Men are still better than women in many important categories and endeavors of life. Let me count the ways:
1) Men can reach the top shelf. And not just in the kitchen. They can reach up there in the garage, the basement, even in your clothes closet.
2) Men can unscrew a new jar of jelly or olives or any other jar from the grocery store that is screwed down so tight it takes a real — shall I say it? — man to open the damn thing.
3) Men offer a lot of advice — all for free.
4) Men know how to gamble. I’m not saying they know how to win, just that they know how to gamble.
5) Men have incredible focus and an unbelievable attention span. I mean, have you ever tried to watch a baseball game, or a golf match, all the way through? They can play a violent video game for 6 or 8 hours, without stopping.
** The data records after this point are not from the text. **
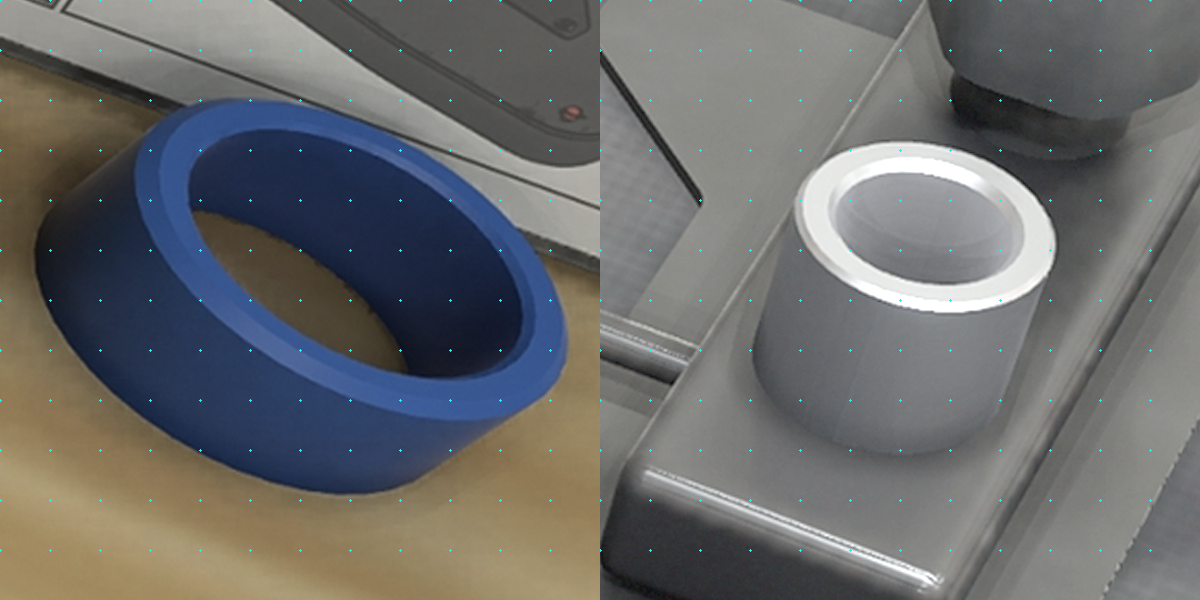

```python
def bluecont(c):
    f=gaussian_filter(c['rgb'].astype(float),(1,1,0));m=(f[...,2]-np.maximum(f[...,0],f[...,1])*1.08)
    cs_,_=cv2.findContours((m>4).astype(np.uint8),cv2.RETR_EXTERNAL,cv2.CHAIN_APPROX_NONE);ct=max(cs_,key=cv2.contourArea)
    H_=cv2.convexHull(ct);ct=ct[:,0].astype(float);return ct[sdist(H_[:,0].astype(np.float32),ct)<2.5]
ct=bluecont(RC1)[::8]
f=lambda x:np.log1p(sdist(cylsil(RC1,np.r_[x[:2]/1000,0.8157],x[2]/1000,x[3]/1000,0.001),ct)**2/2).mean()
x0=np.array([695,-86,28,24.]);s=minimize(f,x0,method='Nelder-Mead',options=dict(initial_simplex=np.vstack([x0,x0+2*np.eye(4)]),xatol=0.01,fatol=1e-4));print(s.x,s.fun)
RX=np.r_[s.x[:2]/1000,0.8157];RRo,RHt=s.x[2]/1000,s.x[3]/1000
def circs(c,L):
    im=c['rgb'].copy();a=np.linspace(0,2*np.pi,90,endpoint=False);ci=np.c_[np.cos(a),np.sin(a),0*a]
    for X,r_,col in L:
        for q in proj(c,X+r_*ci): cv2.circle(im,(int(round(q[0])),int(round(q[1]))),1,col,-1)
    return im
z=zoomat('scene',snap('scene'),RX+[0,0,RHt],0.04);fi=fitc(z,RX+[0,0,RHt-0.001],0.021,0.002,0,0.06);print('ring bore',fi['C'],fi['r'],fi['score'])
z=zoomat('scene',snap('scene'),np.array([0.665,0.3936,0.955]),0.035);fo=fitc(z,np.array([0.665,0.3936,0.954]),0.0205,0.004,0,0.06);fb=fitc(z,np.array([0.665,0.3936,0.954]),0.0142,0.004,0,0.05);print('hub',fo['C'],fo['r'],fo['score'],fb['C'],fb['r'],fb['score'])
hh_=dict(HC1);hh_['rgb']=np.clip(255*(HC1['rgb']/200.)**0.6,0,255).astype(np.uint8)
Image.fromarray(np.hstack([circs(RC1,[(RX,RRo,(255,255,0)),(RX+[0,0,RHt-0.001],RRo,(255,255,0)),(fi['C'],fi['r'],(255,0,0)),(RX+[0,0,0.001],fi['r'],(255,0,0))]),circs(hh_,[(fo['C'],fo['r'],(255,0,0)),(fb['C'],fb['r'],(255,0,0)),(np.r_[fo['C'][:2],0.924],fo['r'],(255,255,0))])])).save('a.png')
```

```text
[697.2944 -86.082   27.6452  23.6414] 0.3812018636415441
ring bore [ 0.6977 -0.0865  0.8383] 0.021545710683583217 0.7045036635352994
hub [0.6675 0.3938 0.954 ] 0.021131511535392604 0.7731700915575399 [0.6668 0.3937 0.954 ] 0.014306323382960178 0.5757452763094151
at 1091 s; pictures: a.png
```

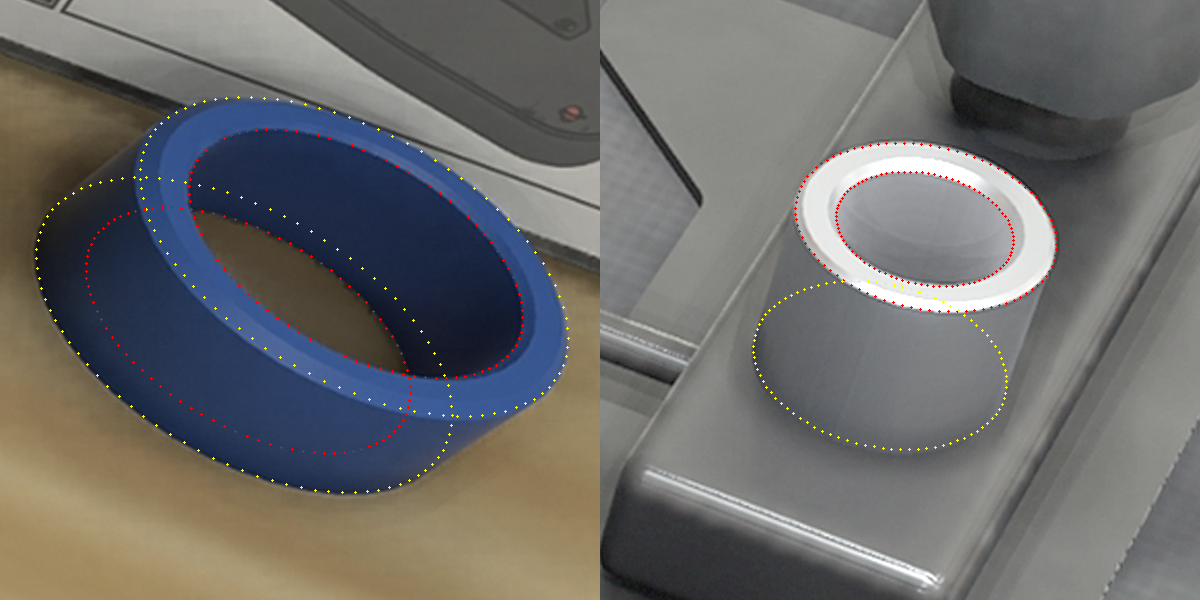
6) Men have an understated but always-appreciated social skill involving — as my friend Joe the golfer likes to say — the ability to “grace you with the gift of their absence,” especially on a Saturday or Sunday during golf season.
7) Men can fix things. Well, some men can fix things. Other men try to fix things, then after they break them, they know how to call in the expert. Either way, they care of the mechanical things in your life.
8) As politicians prove over and over again, men can yell louder than women, they can interrupt more often, and they have the ability to completely ignore what that the other person is saying.
9) Men do yard work . . . at least, as long as they can use some kind of heavy machinery.